Há quase três anos, em entrevista ao Fantástico, a ax-primeira-dama Roseanne Collor disse estar insatisfeita com a pensão de R$ 18 mil que ganhava do seu ex-marido, pois estava muito aquém do que recebiam as suas amigas, que sequer foram casadas com políticos.

Sim, é revoltante, mas é pura hipocrisia condenar a insatisfação da ex-primeira-dama em relação à pensão alimentícia recebida pelo ex-presidente Fernando Collor de Melo. Hipocrisia porque, se estivesse no lugar dela, meu bem, certamente você faria a mesma coisa. E não venha dizer “Eu nunca, jamais, em hipótese alguma faria isso” porque é isso que o ser humano faz todos os dias: estabelece os seus direitos baseando-se nos direitos de pessoas socioeconomicamente menos favorecidas.

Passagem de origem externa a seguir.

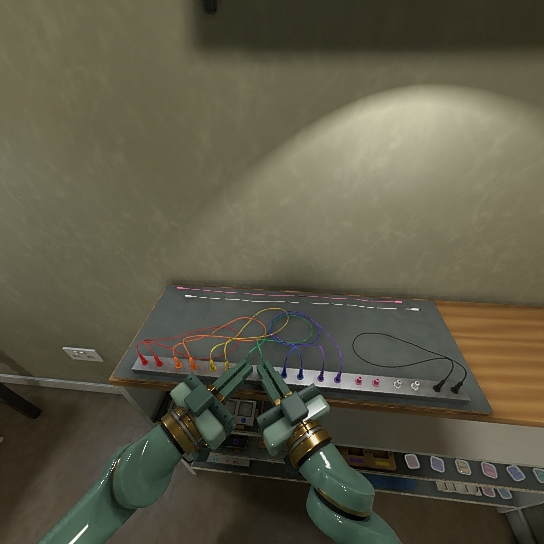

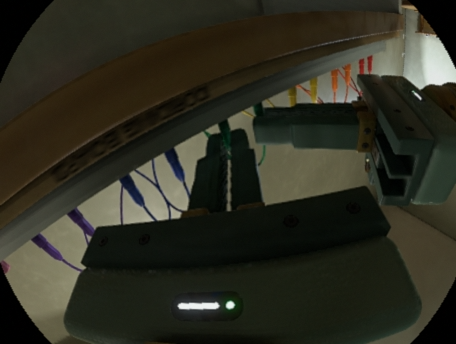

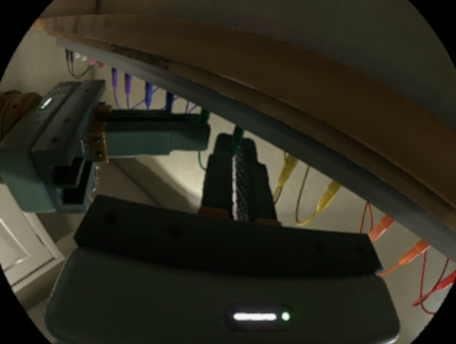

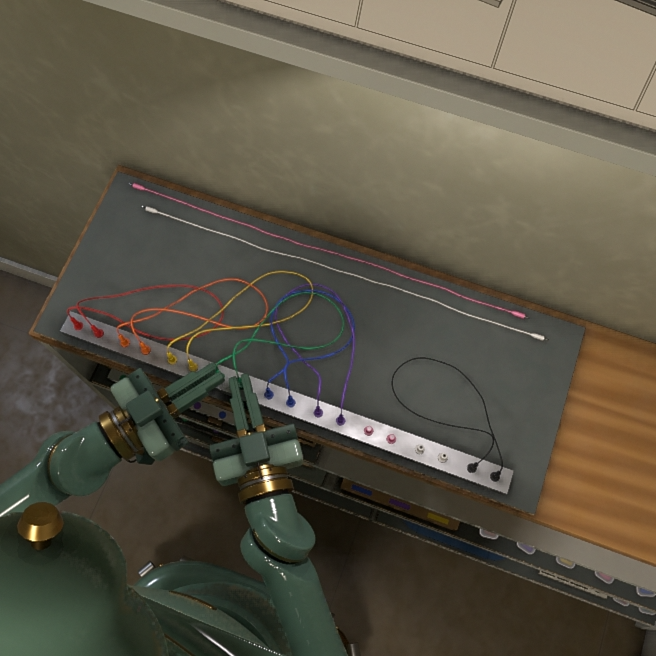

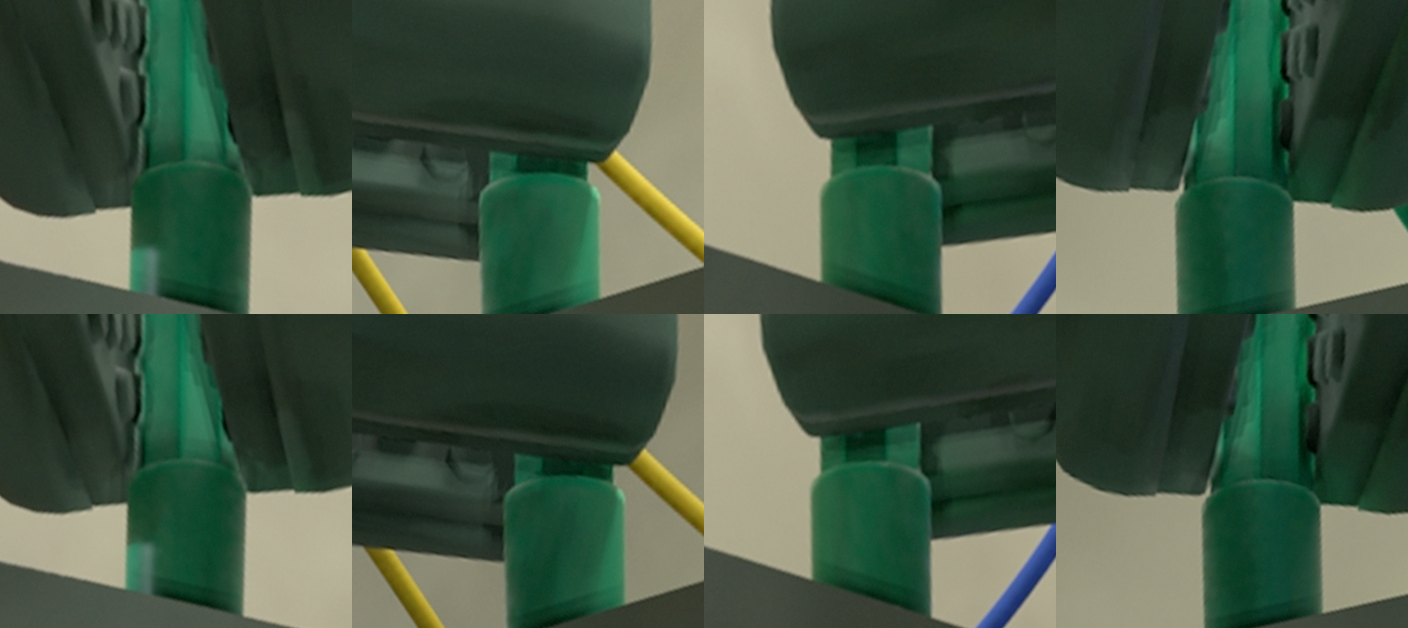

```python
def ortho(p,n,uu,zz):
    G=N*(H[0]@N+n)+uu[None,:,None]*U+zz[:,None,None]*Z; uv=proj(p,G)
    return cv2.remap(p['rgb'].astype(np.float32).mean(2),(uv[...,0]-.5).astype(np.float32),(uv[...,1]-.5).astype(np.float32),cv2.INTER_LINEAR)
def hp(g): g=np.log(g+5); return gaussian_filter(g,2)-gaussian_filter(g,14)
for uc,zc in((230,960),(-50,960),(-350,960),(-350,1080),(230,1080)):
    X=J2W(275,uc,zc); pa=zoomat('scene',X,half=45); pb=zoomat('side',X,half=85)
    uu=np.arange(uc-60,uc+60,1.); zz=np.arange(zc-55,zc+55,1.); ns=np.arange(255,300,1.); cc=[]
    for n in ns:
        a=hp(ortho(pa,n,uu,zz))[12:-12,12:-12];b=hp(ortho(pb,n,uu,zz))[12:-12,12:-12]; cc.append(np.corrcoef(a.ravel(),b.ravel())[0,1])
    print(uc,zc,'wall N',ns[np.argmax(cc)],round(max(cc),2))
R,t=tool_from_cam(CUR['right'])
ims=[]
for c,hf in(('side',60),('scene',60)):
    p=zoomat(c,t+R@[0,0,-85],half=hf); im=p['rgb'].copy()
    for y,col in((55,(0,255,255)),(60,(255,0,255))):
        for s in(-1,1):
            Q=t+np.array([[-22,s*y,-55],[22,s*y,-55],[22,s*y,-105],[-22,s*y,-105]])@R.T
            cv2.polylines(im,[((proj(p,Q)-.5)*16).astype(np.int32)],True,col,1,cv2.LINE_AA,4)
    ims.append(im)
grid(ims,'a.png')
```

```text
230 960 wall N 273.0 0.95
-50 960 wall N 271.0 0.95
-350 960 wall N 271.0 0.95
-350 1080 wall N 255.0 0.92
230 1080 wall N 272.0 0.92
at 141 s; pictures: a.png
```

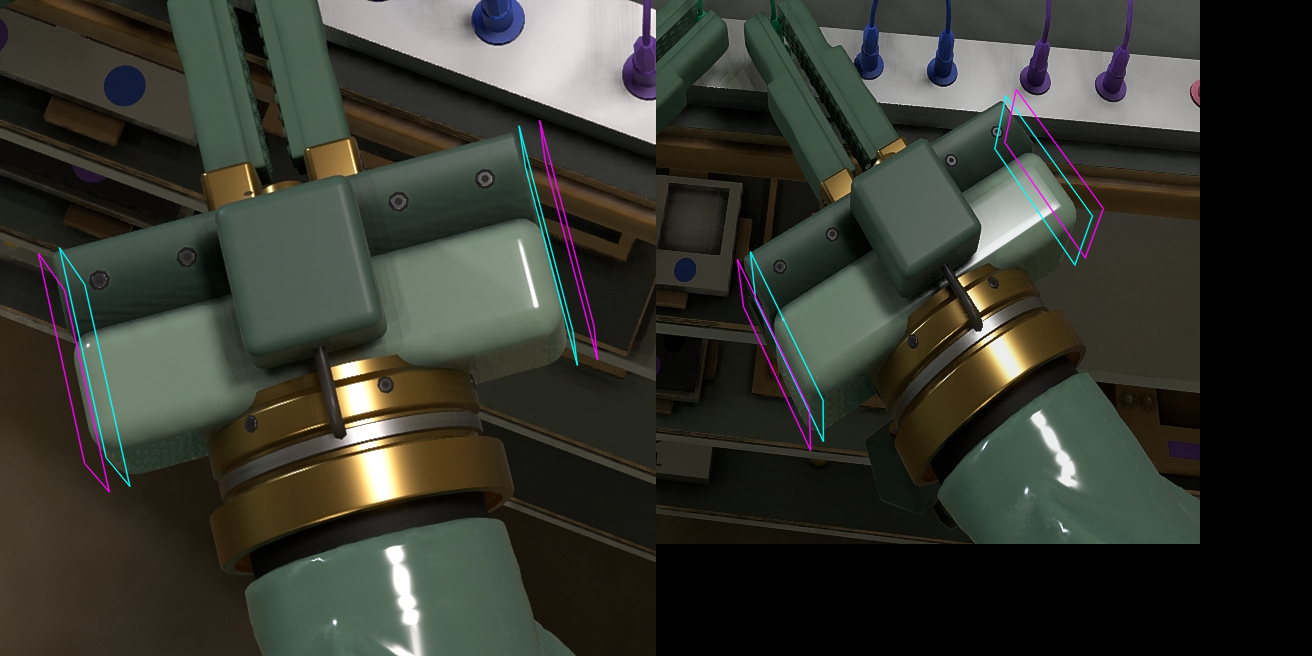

“Se fulano é pobre, negro, estudou em escola pública e tem direito às cotas nas melhores universidades públicas deste país, eu, que sou rico, branco, com olhos azuis e tenho pais que pagaram esforçadamente uma escola particular, tenho muito mais direito, claro!”. “Ah, se a Carla, que é feinha, tadinha, tá namorando aquele cara lindo, rico e inteligente, por que eu vou namorar aquele menino que nem tem carro?” Diante de situações tão corriqueiras, o que há mesmo de errado em “Se as minhas amigas que não foram esposas de presidentes da República ganham R$ 40 mil de pensão, por que eu, que fui primeira-dama, ganho só R$ 18 mil?”

injustiça
Injustiça? Quem somos nós para falarmos de Justiça se sempre nos colocamos como ponteiro para medirmos os direitos dos outros? Colocamos no poder pessoas que deveriam sancionar leis para o devido cumprimento de todos, mas a realidade é clara e, neste caso, muitíssimo justa: corrupção até – nunca – dizer chega! Sim, justa até quando fizermos do nosso direito à cidadania uma moeda de troca através de cargos públicos, presença VIP em eventos, roupas, joias, carros de luxo e festas, festas rodeada de mulheres, muitas mulheres, claro, porque nós temos o poder!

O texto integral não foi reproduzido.